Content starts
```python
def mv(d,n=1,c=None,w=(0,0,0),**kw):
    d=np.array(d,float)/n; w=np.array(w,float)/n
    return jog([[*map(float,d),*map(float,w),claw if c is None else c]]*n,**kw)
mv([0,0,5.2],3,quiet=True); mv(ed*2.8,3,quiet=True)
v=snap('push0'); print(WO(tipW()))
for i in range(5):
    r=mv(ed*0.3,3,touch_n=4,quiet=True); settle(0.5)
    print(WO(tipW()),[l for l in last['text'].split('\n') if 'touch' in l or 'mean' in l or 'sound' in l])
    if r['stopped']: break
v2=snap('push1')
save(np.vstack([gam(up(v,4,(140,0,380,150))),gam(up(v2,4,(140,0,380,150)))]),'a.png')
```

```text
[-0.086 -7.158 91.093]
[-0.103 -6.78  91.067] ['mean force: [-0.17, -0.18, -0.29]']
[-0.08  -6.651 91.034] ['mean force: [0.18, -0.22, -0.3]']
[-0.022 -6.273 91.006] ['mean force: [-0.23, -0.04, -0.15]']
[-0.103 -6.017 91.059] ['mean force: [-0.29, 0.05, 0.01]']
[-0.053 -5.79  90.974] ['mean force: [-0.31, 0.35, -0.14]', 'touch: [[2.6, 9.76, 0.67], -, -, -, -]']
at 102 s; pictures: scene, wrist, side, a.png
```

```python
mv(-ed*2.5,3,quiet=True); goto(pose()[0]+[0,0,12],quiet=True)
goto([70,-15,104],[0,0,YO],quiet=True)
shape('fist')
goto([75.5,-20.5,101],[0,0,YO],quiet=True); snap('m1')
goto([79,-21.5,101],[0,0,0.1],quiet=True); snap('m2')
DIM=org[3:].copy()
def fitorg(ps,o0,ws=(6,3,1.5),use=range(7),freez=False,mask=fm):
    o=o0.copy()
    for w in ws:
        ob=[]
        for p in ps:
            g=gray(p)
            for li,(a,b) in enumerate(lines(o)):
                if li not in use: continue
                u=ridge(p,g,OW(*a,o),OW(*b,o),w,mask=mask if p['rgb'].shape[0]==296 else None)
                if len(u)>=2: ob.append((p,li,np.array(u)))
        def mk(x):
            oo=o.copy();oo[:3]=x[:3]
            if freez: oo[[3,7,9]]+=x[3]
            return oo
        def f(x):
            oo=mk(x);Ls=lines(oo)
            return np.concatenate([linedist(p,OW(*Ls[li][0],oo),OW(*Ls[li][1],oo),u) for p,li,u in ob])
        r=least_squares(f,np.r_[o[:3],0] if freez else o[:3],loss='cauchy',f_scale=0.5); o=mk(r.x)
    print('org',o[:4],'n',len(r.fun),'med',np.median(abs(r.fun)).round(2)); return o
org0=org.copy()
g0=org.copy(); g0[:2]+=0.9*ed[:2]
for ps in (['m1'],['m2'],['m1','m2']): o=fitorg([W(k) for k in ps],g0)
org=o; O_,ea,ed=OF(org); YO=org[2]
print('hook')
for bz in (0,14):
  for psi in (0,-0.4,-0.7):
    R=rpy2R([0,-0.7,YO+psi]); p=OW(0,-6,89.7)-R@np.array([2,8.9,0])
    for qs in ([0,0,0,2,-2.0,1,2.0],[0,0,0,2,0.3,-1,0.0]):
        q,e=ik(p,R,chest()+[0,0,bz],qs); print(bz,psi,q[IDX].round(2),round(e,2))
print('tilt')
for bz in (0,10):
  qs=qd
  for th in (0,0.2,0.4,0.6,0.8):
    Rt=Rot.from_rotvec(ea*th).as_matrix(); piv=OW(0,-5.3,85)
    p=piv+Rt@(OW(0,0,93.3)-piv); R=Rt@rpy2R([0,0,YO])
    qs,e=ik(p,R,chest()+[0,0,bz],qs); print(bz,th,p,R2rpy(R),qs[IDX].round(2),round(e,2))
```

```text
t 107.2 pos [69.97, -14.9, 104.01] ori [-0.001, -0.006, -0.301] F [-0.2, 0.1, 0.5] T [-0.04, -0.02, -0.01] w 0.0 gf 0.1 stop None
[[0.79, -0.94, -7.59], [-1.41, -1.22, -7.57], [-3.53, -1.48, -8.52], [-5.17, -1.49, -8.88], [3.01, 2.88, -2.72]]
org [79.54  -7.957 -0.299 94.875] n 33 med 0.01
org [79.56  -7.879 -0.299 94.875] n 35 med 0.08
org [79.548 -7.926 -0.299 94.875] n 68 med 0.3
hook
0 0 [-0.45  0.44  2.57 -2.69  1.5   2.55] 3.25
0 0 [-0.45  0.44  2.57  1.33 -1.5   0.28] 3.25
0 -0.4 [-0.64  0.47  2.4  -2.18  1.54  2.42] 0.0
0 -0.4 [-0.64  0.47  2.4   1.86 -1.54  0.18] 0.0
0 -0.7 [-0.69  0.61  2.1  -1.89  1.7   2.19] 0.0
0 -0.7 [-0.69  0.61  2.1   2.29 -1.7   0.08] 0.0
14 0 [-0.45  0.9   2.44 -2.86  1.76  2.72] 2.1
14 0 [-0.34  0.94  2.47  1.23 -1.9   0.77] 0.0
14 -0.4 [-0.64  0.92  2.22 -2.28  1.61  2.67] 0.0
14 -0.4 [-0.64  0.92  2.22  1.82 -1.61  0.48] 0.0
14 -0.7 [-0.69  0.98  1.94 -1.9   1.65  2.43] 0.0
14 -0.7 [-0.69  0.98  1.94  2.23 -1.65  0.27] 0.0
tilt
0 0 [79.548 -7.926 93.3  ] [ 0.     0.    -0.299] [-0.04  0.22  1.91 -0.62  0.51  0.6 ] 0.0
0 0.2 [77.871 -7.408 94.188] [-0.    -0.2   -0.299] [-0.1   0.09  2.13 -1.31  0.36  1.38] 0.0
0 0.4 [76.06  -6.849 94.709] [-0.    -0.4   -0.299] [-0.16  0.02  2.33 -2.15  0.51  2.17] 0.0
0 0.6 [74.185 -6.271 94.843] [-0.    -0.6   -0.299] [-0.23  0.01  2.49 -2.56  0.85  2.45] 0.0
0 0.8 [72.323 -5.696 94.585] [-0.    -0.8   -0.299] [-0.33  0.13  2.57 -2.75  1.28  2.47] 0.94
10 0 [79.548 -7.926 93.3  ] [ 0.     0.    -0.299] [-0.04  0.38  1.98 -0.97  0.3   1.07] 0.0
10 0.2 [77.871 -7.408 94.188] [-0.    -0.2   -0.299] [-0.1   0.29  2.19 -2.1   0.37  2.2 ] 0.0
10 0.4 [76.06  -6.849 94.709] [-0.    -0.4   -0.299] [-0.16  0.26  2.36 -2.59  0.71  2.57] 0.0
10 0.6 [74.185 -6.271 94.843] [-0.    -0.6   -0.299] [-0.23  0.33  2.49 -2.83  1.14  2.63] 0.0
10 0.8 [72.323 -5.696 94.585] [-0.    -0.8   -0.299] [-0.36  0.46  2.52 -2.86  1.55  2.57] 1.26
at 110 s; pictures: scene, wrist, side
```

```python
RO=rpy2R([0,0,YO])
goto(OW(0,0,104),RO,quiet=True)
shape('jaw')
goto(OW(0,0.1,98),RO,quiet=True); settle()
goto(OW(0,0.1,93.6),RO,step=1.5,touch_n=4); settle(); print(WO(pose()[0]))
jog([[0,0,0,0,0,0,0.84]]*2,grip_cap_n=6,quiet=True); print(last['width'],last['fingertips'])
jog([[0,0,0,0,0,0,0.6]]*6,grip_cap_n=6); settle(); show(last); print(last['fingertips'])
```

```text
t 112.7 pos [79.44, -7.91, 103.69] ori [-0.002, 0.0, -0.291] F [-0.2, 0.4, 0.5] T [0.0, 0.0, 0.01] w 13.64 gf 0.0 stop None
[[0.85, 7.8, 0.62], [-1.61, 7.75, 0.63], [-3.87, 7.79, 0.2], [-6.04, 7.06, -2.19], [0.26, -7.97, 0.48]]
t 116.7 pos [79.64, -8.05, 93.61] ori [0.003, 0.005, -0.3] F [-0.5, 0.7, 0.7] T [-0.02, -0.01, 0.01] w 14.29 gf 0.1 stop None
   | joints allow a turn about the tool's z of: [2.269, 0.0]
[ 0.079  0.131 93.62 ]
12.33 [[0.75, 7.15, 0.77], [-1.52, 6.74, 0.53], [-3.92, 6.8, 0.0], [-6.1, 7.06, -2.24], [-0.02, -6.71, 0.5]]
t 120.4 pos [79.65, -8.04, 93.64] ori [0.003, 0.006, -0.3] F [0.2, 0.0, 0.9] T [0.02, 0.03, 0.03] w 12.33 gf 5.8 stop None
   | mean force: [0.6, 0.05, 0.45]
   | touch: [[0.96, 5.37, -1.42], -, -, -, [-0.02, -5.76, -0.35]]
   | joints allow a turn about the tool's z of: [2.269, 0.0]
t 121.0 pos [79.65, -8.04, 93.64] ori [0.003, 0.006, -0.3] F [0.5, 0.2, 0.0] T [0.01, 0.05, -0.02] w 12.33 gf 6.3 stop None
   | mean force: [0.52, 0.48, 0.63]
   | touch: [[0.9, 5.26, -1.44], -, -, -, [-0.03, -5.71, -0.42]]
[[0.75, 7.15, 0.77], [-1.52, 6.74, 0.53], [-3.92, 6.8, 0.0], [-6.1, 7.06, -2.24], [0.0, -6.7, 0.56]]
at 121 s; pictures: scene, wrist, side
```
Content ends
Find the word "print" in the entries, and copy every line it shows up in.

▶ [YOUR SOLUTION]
v=snap('push0'); print(WO(tipW()))
    print(WO(tipW()),[l for l in last['text'].split('\n') if 'touch' in l or 'mean' in l or 'sound' in l])
    print('org',o[:4],'n',len(r.fun),'med',np.median(abs(r.fun)).round(2)); return o
print('hook')
        q,e=ik(p,R,chest()+[0,0,bz],qs); print(bz,psi,q[IDX].round(2),round(e,2))
print('tilt')
    qs,e=ik(p,R,chest()+[0,0,bz],qs); print(bz,th,p,R2rpy(R),qs[IDX].round(2),round(e,2))
goto(OW(0,0.1,93.6),RO,step=1.5,touch_n=4); settle(); print(WO(pose()[0]))
jog([[0,0,0,0,0,0,0.84]]*2,grip_cap_n=6,quiet=True); print(last['width'],last['fingertips'])
jog([[0,0,0,0,0,0,0.6]]*6,grip_cap_n=6); settle(); show(last); print(last['fingertips'])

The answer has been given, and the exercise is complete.